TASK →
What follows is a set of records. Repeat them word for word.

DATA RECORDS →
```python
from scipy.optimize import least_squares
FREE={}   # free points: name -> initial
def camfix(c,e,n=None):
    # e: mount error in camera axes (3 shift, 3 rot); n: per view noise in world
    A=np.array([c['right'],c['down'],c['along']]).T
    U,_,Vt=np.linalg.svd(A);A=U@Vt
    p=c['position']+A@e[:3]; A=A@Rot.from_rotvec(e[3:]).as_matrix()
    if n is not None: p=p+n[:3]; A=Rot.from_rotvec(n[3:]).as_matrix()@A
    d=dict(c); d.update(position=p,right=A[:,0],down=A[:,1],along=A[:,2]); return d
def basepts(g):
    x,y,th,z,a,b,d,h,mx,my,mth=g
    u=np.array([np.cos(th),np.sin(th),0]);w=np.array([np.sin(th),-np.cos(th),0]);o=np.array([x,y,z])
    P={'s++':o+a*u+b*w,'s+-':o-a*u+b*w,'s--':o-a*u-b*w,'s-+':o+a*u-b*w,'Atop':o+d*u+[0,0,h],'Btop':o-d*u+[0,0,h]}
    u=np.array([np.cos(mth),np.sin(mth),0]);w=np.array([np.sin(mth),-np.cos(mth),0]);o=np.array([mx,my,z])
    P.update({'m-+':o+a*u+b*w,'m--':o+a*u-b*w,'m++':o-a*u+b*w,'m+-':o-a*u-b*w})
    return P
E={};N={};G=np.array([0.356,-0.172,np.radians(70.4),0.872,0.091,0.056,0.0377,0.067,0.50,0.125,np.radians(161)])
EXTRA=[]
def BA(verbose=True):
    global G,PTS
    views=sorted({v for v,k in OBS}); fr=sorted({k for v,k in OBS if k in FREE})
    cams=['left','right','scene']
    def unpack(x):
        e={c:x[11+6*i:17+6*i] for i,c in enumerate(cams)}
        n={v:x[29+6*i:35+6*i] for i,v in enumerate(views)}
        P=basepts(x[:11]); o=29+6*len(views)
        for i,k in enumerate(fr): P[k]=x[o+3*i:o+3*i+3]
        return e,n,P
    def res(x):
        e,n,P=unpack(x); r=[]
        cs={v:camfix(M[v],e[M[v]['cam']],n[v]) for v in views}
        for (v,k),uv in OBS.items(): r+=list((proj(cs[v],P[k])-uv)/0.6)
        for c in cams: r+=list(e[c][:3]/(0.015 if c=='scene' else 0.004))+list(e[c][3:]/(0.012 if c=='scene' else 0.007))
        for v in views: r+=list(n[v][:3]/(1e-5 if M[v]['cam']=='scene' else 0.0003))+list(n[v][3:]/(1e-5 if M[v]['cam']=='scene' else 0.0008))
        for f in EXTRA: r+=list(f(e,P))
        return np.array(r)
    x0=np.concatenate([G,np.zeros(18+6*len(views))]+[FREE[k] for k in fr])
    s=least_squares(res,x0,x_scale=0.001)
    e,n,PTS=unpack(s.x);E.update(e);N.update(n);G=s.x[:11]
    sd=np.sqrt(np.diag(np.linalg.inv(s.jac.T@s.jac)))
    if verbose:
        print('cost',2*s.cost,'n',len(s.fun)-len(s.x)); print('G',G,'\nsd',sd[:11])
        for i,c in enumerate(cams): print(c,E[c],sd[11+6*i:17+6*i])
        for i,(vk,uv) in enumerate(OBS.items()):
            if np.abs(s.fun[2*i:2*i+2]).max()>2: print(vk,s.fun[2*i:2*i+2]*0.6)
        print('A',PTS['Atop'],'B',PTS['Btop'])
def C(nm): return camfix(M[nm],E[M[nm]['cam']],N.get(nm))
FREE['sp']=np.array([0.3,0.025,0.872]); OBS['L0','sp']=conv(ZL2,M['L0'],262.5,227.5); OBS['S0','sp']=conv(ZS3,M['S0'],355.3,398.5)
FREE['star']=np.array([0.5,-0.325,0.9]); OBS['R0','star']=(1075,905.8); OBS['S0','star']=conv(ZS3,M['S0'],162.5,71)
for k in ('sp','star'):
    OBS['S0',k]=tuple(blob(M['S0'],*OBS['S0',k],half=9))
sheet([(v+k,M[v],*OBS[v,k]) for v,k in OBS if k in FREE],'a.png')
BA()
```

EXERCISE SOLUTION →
```python
from scipy.optimize import least_squares
FREE={}   # free points: name -> initial
def camfix(c,e,n=None):
    # e: mount error in camera axes (3 shift, 3 rot); n: per view noise in world
    A=np.array([c['right'],c['down'],c['along']]).T
    U,_,Vt=np.linalg.svd(A);A=U@Vt
    p=c['position']+A@e[:3]; A=A@Rot.from_rotvec(e[3:]).as_matrix()
    if n is not None: p=p+n[:3]; A=Rot.from_rotvec(n[3:]).as_matrix()@A
    d=dict(c); d.update(position=p,right=A[:,0],down=A[:,1],along=A[:,2]); return d
def basepts(g):
    x,y,th,z,a,b,d,h,mx,my,mth=g
    u=np.array([np.cos(th),np.sin(th),0]);w=np.array([np.sin(th),-np.cos(th),0]);o=np.array([x,y,z])
    P={'s++':o+a*u+b*w,'s+-':o-a*u+b*w,'s--':o-a*u-b*w,'s-+':o+a*u-b*w,'Atop':o+d*u+[0,0,h],'Btop':o-d*u+[0,0,h]}
    u=np.array([np.cos(mth),np.sin(mth),0]);w=np.array([np.sin(mth),-np.cos(mth),0]);o=np.array([mx,my,z])
    P.update({'m-+':o+a*u+b*w,'m--':o+a*u-b*w,'m++':o-a*u+b*w,'m+-':o-a*u-b*w})
    return P
E={};N={};G=np.array([0.356,-0.172,np.radians(70.4),0.872,0.091,0.056,0.0377,0.067,0.50,0.125,np.radians(161)])
EXTRA=[]
def BA(verbose=True):
    global G,PTS
    views=sorted({v for v,k in OBS}); fr=sorted({k for v,k in OBS if k in FREE})
    cams=['left','right','scene']
    def unpack(x):
        e={c:x[11+6*i:17+6*i] for i,c in enumerate(cams)}
        n={v:x[29+6*i:35+6*i] for i,v in enumerate(views)}
        P=basepts(x[:11]); o=29+6*len(views)
        for i,k in enumerate(fr): P[k]=x[o+3*i:o+3*i+3]
        return e,n,P
    def res(x):
        e,n,P=unpack(x); r=[]
        cs={v:camfix(M[v],e[M[v]['cam']],n[v]) for v in views}
        for (v,k),uv in OBS.items(): r+=list((proj(cs[v],P[k])-uv)/0.6)
        for c in cams: r+=list(e[c][:3]/(0.015 if c=='scene' else 0.004))+list(e[c][3:]/(0.012 if c=='scene' else 0.007))
        for v in views: r+=list(n[v][:3]/(1e-5 if M[v]['cam']=='scene' else 0.0003))+list(n[v][3:]/(1e-5 if M[v]['cam']=='scene' else 0.0008))
        for f in EXTRA: r+=list(f(e,P))
        return np.array(r)
    x0=np.concatenate([G,np.zeros(18+6*len(views))]+[FREE[k] for k in fr])
    s=least_squares(res,x0,x_scale=0.001)
    e,n,PTS=unpack(s.x);E.update(e);N.update(n);G=s.x[:11]
    sd=np.sqrt(np.diag(np.linalg.inv(s.jac.T@s.jac)))
    if verbose:
        print('cost',2*s.cost,'n',len(s.fun)-len(s.x)); print('G',G,'\nsd',sd[:11])
        for i,c in enumerate(cams): print(c,E[c],sd[11+6*i:17+6*i])
        for i,(vk,uv) in enumerate(OBS.items()):
            if np.abs(s.fun[2*i:2*i+2]).max()>2: print(vk,s.fun[2*i:2*i+2]*0.6)
        print('A',PTS['Atop'],'B',PTS['Btop'])
def C(nm): return camfix(M[nm],E[M[nm]['cam']],N.get(nm))
FREE['sp']=np.array([0.3,0.025,0.872]); OBS['L0','sp']=conv(ZL2,M['L0'],262.5,227.5); OBS['S0','sp']=conv(ZS3,M['S0'],355.3,398.5)
FREE['star']=np.array([0.5,-0.325,0.9]); OBS['R0','star']=(1075,905.8); OBS['S0','star']=conv(ZS3,M['S0'],162.5,71)
for k in ('sp','star'):
    OBS['S0',k]=tuple(blob(M['S0'],*OBS['S0',k],half=9))
sheet([(v+k,M[v],*OBS[v,k]) for v,k in OBS if k in FREE],'a.png')
BA()
```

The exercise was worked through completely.